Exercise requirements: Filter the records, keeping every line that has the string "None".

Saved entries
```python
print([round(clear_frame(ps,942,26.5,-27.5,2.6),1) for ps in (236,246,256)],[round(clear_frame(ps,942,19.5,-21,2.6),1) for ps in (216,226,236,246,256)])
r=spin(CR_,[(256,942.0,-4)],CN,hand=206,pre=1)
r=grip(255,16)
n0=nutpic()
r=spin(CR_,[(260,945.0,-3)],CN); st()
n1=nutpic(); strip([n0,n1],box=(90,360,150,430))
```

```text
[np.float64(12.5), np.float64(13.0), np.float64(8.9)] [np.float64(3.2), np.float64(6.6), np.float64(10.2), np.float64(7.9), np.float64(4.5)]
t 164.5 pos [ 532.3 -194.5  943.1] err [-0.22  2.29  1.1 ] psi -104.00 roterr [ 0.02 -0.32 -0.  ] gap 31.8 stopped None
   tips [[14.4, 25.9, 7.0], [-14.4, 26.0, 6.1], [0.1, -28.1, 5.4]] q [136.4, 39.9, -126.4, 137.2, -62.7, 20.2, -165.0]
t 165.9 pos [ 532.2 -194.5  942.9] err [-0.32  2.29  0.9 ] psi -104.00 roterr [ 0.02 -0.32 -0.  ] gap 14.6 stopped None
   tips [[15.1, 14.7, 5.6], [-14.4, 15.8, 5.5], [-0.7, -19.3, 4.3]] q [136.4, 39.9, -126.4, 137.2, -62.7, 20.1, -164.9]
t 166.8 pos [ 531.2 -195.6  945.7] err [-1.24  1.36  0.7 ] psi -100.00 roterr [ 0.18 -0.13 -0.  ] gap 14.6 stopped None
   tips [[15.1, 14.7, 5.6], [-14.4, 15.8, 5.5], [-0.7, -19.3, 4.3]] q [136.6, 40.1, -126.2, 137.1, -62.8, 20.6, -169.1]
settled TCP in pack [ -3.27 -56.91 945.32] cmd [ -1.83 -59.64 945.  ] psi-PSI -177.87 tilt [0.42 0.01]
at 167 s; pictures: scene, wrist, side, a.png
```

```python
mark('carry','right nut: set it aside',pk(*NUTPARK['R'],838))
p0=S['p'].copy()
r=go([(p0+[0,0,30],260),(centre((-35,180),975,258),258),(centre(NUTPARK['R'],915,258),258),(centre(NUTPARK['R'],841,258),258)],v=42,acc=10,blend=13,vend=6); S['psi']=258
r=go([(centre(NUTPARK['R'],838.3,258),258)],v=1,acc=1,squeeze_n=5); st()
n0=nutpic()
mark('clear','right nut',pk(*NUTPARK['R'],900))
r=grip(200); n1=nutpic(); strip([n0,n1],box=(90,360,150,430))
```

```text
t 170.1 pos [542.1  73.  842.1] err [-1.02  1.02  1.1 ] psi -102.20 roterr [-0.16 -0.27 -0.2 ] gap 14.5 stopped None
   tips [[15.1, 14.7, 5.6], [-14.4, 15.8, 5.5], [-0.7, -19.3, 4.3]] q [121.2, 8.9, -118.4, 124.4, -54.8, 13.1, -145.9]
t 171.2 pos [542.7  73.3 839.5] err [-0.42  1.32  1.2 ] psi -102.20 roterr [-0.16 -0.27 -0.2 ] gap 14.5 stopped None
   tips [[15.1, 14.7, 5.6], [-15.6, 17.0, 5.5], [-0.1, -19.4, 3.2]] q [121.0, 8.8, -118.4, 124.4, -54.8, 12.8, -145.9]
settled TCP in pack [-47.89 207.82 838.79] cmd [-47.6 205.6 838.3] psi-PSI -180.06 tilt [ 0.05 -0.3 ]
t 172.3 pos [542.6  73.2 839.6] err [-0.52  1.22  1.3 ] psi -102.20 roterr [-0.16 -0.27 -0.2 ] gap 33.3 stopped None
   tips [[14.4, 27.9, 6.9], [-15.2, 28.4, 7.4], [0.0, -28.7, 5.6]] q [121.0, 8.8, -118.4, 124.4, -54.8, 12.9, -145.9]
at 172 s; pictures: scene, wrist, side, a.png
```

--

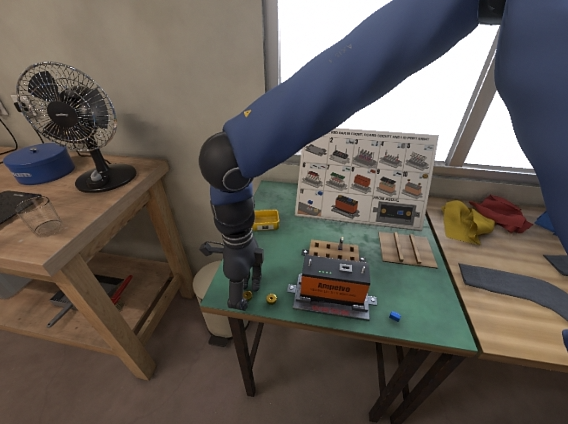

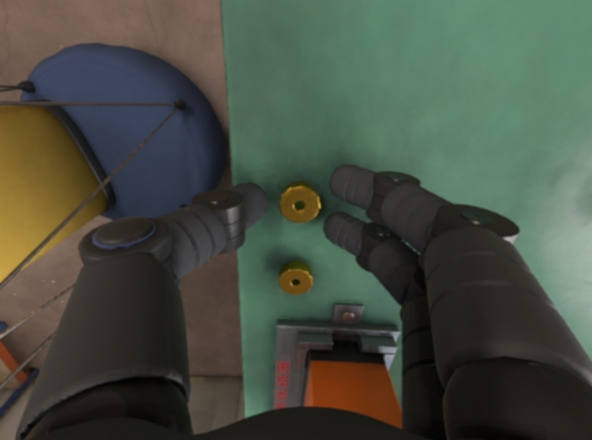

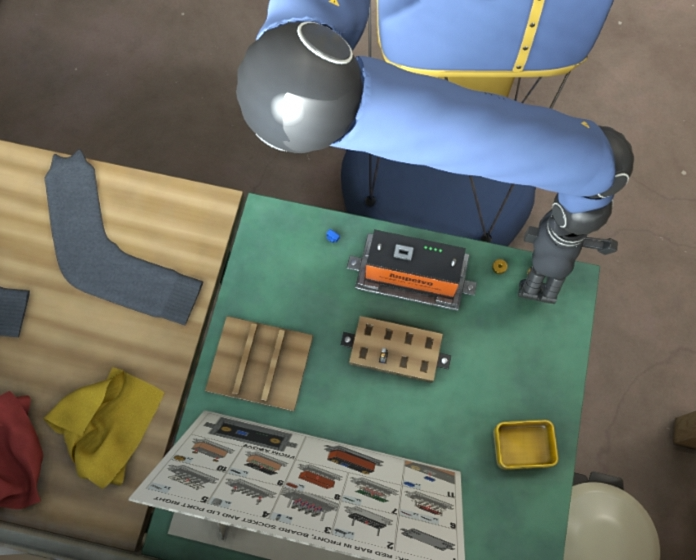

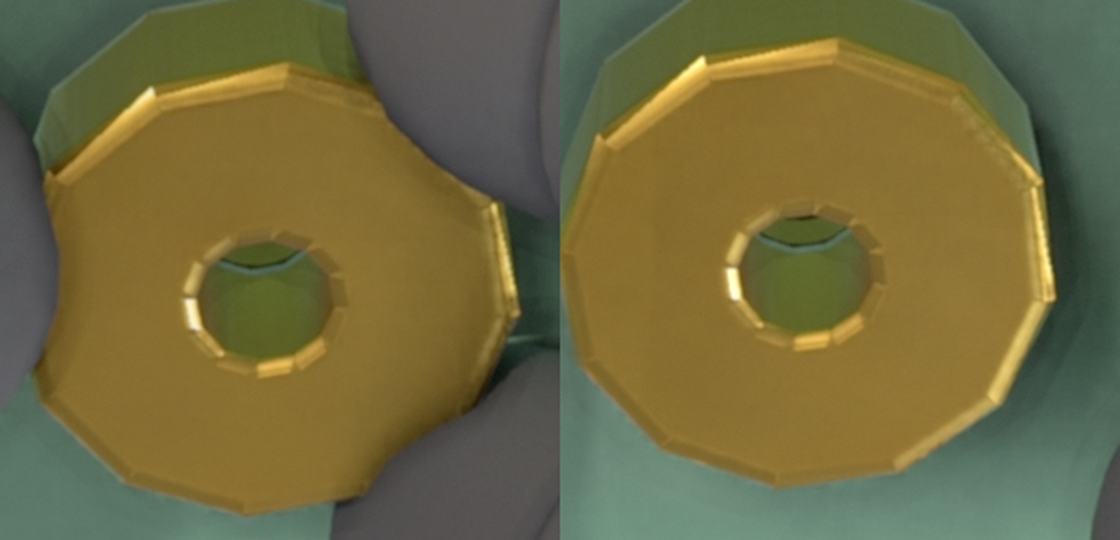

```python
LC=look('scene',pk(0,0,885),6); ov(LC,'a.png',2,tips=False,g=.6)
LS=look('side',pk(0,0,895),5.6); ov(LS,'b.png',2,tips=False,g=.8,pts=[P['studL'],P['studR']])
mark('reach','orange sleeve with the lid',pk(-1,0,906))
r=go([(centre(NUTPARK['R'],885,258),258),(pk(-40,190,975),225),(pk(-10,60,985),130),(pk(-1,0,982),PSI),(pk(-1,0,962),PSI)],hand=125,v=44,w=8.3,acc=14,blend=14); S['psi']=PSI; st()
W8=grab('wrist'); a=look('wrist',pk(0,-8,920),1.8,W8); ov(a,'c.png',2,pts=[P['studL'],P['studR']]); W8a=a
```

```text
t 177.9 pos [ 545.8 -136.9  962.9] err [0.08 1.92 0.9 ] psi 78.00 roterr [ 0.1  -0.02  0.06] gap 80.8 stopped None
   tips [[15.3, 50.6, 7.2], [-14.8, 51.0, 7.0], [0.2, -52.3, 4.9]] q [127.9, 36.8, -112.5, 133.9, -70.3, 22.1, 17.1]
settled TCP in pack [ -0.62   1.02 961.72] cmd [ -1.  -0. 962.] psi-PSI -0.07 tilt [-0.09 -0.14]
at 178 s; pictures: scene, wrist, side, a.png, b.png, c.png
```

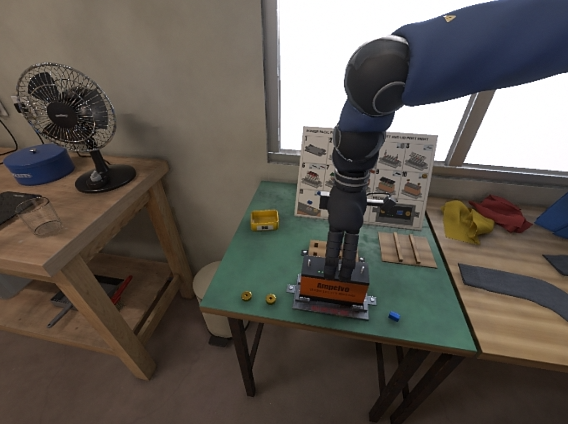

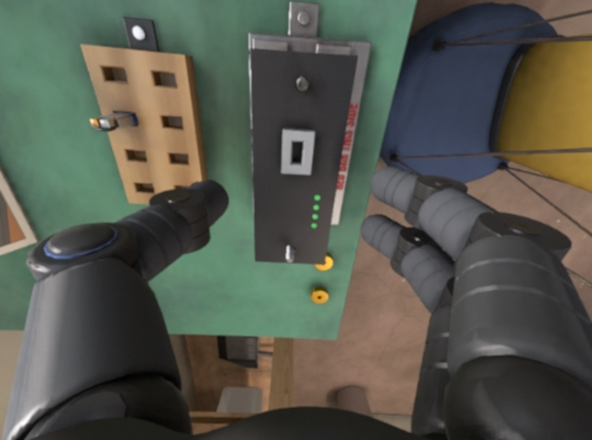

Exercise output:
t 164.5 pos [ 532.3 -194.5  943.1] err [-0.22  2.29  1.1 ] psi -104.00 roterr [ 0.02 -0.32 -0.  ] gap 31.8 stopped None
t 165.9 pos [ 532.2 -194.5  942.9] err [-0.32  2.29  0.9 ] psi -104.00 roterr [ 0.02 -0.32 -0.  ] gap 14.6 stopped None
t 166.8 pos [ 531.2 -195.6  945.7] err [-1.24  1.36  0.7 ] psi -100.00 roterr [ 0.18 -0.13 -0.  ] gap 14.6 stopped None
t 170.1 pos [542.1  73.  842.1] err [-1.02  1.02  1.1 ] psi -102.20 roterr [-0.16 -0.27 -0.2 ] gap 14.5 stopped None
t 171.2 pos [542.7  73.3 839.5] err [-0.42  1.32  1.2 ] psi -102.20 roterr [-0.16 -0.27 -0.2 ] gap 14.5 stopped None
t 172.3 pos [542.6  73.2 839.6] err [-0.52  1.22  1.3 ] psi -102.20 roterr [-0.16 -0.27 -0.2 ] gap 33.3 stopped None
t 177.9 pos [ 545.8 -136.9  962.9] err [0.08 1.92 0.9 ] psi 78.00 roterr [ 0.1  -0.02  0.06] gap 80.8 stopped None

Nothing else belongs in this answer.